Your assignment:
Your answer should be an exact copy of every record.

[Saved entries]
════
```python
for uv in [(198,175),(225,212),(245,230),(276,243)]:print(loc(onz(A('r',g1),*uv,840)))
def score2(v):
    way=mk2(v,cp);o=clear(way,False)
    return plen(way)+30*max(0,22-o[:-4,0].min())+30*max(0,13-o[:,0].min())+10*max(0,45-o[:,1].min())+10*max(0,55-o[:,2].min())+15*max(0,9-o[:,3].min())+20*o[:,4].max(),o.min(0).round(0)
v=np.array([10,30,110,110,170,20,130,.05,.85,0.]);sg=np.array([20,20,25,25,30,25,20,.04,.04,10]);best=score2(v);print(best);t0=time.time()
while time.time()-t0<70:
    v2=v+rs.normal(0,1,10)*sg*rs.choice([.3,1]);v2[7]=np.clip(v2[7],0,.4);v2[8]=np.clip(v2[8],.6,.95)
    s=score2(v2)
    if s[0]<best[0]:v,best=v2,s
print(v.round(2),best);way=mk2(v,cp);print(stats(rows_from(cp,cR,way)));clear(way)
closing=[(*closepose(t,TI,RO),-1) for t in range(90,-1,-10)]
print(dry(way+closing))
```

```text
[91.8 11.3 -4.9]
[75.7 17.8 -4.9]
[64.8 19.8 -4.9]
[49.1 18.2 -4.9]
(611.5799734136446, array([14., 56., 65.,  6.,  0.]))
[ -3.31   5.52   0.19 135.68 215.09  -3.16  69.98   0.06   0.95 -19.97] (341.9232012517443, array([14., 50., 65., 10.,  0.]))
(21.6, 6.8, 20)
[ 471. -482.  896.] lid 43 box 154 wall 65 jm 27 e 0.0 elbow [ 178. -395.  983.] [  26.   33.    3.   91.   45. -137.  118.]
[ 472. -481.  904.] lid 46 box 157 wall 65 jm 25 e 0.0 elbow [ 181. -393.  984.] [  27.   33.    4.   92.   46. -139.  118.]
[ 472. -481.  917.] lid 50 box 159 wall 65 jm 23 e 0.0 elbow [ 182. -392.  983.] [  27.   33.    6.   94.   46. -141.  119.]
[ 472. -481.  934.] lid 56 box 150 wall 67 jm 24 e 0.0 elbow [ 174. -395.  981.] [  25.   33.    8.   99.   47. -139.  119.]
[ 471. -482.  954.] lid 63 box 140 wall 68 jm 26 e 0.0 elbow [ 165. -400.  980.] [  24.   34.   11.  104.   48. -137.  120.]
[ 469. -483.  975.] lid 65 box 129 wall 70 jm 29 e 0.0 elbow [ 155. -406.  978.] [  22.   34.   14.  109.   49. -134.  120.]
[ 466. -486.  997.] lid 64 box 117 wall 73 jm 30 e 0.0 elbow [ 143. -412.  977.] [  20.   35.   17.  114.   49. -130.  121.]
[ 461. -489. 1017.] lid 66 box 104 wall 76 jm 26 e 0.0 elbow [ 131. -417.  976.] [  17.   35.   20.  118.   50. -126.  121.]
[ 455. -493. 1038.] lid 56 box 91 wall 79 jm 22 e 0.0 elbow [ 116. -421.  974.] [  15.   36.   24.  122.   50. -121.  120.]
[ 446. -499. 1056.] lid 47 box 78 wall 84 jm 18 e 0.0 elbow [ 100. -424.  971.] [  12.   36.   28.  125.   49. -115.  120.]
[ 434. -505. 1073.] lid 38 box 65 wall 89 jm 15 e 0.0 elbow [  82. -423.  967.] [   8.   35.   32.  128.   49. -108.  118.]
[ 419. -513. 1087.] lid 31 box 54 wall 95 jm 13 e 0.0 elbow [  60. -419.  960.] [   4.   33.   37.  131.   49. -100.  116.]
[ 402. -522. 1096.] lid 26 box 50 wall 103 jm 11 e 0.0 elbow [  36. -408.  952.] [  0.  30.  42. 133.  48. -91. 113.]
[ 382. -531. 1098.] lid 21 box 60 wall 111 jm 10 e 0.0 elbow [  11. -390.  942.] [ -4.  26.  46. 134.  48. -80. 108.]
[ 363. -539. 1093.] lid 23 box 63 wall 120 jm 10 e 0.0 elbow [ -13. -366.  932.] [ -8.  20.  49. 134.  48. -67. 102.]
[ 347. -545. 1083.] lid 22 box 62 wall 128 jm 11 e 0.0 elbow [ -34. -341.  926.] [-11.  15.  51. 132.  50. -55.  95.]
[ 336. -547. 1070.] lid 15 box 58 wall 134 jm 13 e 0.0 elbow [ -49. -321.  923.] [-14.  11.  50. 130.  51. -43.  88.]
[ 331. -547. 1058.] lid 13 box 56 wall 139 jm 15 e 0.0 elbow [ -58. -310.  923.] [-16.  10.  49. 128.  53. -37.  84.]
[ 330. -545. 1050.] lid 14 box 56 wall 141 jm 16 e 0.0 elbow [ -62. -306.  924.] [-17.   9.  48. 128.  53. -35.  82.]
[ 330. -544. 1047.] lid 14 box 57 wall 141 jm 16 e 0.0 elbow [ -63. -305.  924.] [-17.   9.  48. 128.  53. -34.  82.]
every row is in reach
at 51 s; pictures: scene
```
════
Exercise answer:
```python
for uv in [(198,175),(225,212),(245,230),(276,243)]:print(loc(onz(A('r',g1),*uv,840)))
def score2(v):
    way=mk2(v,cp);o=clear(way,False)
    return plen(way)+30*max(0,22-o[:-4,0].min())+30*max(0,13-o[:,0].min())+10*max(0,45-o[:,1].min())+10*max(0,55-o[:,2].min())+15*max(0,9-o[:,3].min())+20*o[:,4].max(),o.min(0).round(0)
v=np.array([10,30,110,110,170,20,130,.05,.85,0.]);sg=np.array([20,20,25,25,30,25,20,.04,.04,10]);best=score2(v);print(best);t0=time.time()
while time.time()-t0<70:
    v2=v+rs.normal(0,1,10)*sg*rs.choice([.3,1]);v2[7]=np.clip(v2[7],0,.4);v2[8]=np.clip(v2[8],.6,.95)
    s=score2(v2)
    if s[0]<best[0]:v,best=v2,s
print(v.round(2),best);way=mk2(v,cp);print(stats(rows_from(cp,cR,way)));clear(way)
closing=[(*closepose(t,TI,RO),-1) for t in range(90,-1,-10)]
print(dry(way+closing))
```

```text
[91.8 11.3 -4.9]
[75.7 17.8 -4.9]
[64.8 19.8 -4.9]
[49.1 18.2 -4.9]
(611.5799734136446, array([14., 56., 65.,  6.,  0.]))
[ -3.31   5.52   0.19 135.68 215.09  -3.16  69.98   0.06   0.95 -19.97] (341.9232012517443, array([14., 50., 65., 10.,  0.]))
(21.6, 6.8, 20)
[ 471. -482.  896.] lid 43 box 154 wall 65 jm 27 e 0.0 elbow [ 178. -395.  983.] [  26.   33.    3.   91.   45. -137.  118.]
[ 472. -481.  904.] lid 46 box 157 wall 65 jm 25 e 0.0 elbow [ 181. -393.  984.] [  27.   33.    4.   92.   46. -139.  118.]
[ 472. -481.  917.] lid 50 box 159 wall 65 jm 23 e 0.0 elbow [ 182. -392.  983.] [  27.   33.    6.   94.   46. -141.  119.]
[ 472. -481.  934.] lid 56 box 150 wall 67 jm 24 e 0.0 elbow [ 174. -395.  981.] [  25.   33.    8.   99.   47. -139.  119.]
[ 471. -482.  954.] lid 63 box 140 wall 68 jm 26 e 0.0 elbow [ 165. -400.  980.] [  24.   34.   11.  104.   48. -137.  120.]
[ 469. -483.  975.] lid 65 box 129 wall 70 jm 29 e 0.0 elbow [ 155. -406.  978.] [  22.   34.   14.  109.   49. -134.  120.]
[ 466. -486.  997.] lid 64 box 117 wall 73 jm 30 e 0.0 elbow [ 143. -412.  977.] [  20.   35.   17.  114.   49. -130.  121.]
[ 461. -489. 1017.] lid 66 box 104 wall 76 jm 26 e 0.0 elbow [ 131. -417.  976.] [  17.   35.   20.  118.   50. -126.  121.]
[ 455. -493. 1038.] lid 56 box 91 wall 79 jm 22 e 0.0 elbow [ 116. -421.  974.] [  15.   36.   24.  122.   50. -121.  120.]
[ 446. -499. 1056.] lid 47 box 78 wall 84 jm 18 e 0.0 elbow [ 100. -424.  971.] [  12.   36.   28.  125.   49. -115.  120.]
[ 434. -505. 1073.] lid 38 box 65 wall 89 jm 15 e 0.0 elbow [  82. -423.  967.] [   8.   35.   32.  128.   49. -108.  118.]
[ 419. -513. 1087.] lid 31 box 54 wall 95 jm 13 e 0.0 elbow [  60. -419.  960.] [   4.   33.   37.  131.   49. -100.  116.]
[ 402. -522. 1096.] lid 26 box 50 wall 103 jm 11 e 0.0 elbow [  36. -408.  952.] [  0.  30.  42. 133.  48. -91. 113.]
[ 382. -531. 1098.] lid 21 box 60 wall 111 jm 10 e 0.0 elbow [  11. -390.  942.] [ -4.  26.  46. 134.  48. -80. 108.]
[ 363. -539. 1093.] lid 23 box 63 wall 120 jm 10 e 0.0 elbow [ -13. -366.  932.] [ -8.  20.  49. 134.  48. -67. 102.]
[ 347. -545. 1083.] lid 22 box 62 wall 128 jm 11 e 0.0 elbow [ -34. -341.  926.] [-11.  15.  51. 132.  50. -55.  95.]
[ 336. -547. 1070.] lid 15 box 58 wall 134 jm 13 e 0.0 elbow [ -49. -321.  923.] [-14.  11.  50. 130.  51. -43.  88.]
[ 331. -547. 1058.] lid 13 box 56 wall 139 jm 15 e 0.0 elbow [ -58. -310.  923.] [-16.  10.  49. 128.  53. -37.  84.]
[ 330. -545. 1050.] lid 14 box 56 wall 141 jm 16 e 0.0 elbow [ -62. -306.  924.] [-17.   9.  48. 128.  53. -35.  82.]
[ 330. -544. 1047.] lid 14 box 57 wall 141 jm 16 e 0.0 elbow [ -63. -305.  924.] [-17.   9.  48. 128.  53. -34.  82.]
every row is in reach
at 51 s; pictures: scene
```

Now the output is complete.